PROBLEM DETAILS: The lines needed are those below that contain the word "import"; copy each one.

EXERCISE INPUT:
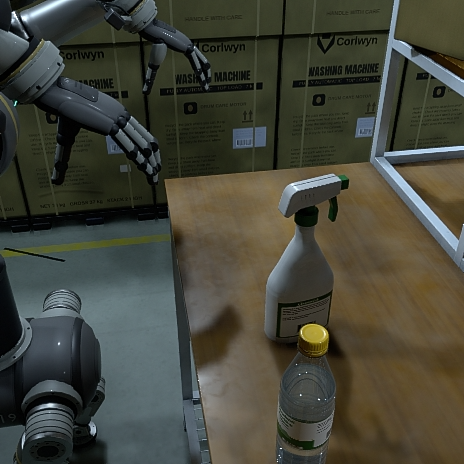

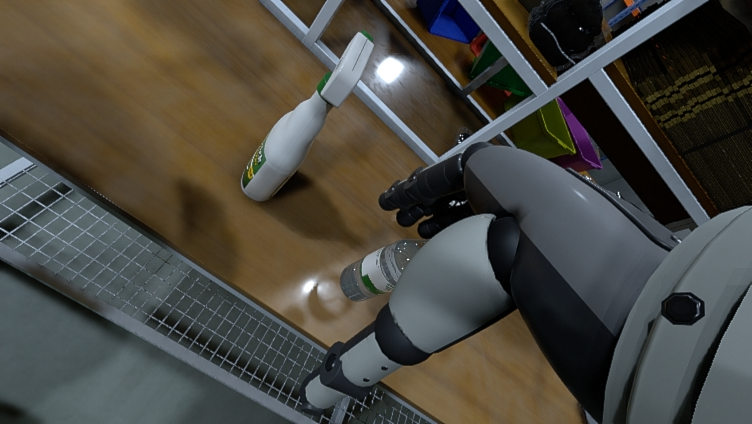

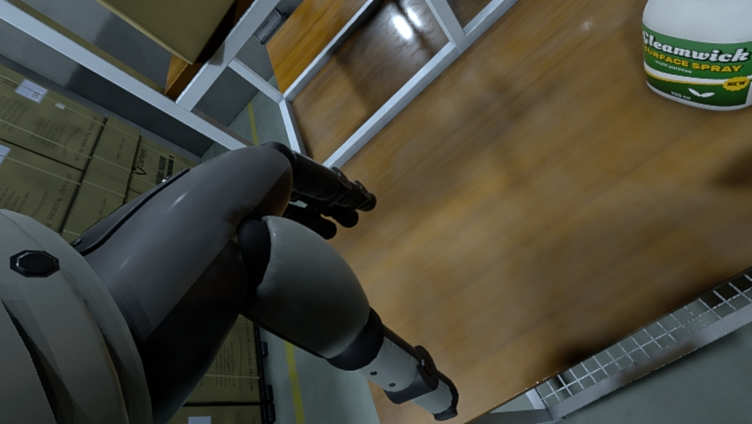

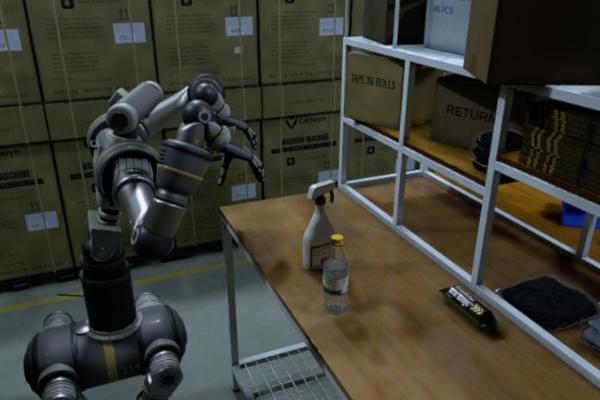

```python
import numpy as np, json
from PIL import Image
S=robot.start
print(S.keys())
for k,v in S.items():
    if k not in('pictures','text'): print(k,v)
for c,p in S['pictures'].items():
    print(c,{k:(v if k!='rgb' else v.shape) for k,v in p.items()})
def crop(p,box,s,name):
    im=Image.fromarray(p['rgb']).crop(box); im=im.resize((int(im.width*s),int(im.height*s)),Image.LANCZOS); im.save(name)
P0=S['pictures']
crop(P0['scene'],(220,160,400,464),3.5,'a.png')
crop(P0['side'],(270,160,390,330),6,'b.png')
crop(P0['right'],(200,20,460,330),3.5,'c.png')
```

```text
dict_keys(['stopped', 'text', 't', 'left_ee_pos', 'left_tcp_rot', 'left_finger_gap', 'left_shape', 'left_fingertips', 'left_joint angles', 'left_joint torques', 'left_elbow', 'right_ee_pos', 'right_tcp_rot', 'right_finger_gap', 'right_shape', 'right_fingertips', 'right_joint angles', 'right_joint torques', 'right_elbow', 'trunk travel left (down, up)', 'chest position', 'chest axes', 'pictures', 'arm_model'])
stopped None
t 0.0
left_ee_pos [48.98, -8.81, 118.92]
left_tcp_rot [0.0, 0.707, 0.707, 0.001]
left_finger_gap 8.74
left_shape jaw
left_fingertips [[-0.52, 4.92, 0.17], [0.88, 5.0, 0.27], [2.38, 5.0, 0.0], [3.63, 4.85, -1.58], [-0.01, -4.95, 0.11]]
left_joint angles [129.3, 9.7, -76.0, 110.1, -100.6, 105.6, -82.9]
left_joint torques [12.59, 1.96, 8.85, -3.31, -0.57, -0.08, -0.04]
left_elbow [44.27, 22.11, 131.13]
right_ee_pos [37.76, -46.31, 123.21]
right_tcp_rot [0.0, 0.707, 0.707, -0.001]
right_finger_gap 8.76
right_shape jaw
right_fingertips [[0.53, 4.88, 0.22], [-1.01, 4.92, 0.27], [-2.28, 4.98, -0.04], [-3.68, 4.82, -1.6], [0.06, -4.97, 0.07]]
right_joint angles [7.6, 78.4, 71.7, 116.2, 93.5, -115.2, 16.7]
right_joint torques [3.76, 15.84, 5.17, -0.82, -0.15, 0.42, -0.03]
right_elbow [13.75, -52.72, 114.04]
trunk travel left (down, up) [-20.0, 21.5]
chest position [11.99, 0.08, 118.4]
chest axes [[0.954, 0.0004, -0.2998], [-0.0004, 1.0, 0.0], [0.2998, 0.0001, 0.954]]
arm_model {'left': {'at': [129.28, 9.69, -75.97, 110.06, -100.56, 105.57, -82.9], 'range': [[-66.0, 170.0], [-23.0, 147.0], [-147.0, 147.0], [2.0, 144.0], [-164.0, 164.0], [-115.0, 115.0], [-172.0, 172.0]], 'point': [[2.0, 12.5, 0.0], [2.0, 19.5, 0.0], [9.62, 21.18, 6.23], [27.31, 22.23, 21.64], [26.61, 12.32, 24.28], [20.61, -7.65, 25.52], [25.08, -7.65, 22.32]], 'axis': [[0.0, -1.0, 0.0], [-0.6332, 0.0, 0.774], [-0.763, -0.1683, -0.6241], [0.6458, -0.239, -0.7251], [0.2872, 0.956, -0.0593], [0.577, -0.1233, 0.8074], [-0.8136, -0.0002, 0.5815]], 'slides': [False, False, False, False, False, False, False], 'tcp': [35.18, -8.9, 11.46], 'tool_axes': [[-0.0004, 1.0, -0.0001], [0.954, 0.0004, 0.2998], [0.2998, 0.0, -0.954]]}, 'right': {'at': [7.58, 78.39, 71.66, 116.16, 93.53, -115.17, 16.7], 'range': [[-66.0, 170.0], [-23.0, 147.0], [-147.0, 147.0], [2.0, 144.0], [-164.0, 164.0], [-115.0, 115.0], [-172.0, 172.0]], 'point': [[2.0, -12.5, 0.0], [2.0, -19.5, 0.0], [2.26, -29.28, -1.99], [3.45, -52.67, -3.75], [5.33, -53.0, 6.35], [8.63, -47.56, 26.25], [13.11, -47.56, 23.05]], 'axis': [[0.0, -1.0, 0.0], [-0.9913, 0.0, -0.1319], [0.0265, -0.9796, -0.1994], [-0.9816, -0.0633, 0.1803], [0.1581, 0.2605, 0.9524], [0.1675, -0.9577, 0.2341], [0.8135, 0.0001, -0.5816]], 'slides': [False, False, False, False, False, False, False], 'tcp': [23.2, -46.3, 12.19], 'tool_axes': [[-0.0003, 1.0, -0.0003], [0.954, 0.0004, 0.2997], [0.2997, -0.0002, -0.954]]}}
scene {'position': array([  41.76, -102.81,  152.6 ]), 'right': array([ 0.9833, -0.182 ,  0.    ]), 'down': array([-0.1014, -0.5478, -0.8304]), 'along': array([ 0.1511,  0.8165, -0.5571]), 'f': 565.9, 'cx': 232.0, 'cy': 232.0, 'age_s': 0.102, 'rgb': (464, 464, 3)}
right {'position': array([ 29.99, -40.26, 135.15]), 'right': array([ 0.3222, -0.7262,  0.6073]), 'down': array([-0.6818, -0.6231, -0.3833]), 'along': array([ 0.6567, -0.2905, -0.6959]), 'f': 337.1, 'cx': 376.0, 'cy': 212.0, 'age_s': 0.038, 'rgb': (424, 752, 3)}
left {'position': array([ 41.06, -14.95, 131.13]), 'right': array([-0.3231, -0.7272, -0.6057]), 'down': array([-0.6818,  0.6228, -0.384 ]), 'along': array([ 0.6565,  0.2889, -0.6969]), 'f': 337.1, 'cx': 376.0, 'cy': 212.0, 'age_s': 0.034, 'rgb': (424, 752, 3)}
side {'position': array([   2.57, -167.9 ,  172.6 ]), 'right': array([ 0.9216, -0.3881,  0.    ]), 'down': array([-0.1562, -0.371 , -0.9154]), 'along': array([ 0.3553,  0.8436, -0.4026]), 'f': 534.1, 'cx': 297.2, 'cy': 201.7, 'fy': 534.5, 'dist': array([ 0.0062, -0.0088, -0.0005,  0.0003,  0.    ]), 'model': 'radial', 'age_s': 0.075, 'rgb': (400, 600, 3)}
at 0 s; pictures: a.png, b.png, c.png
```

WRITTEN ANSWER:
import numpy as np, json
from PIL import Image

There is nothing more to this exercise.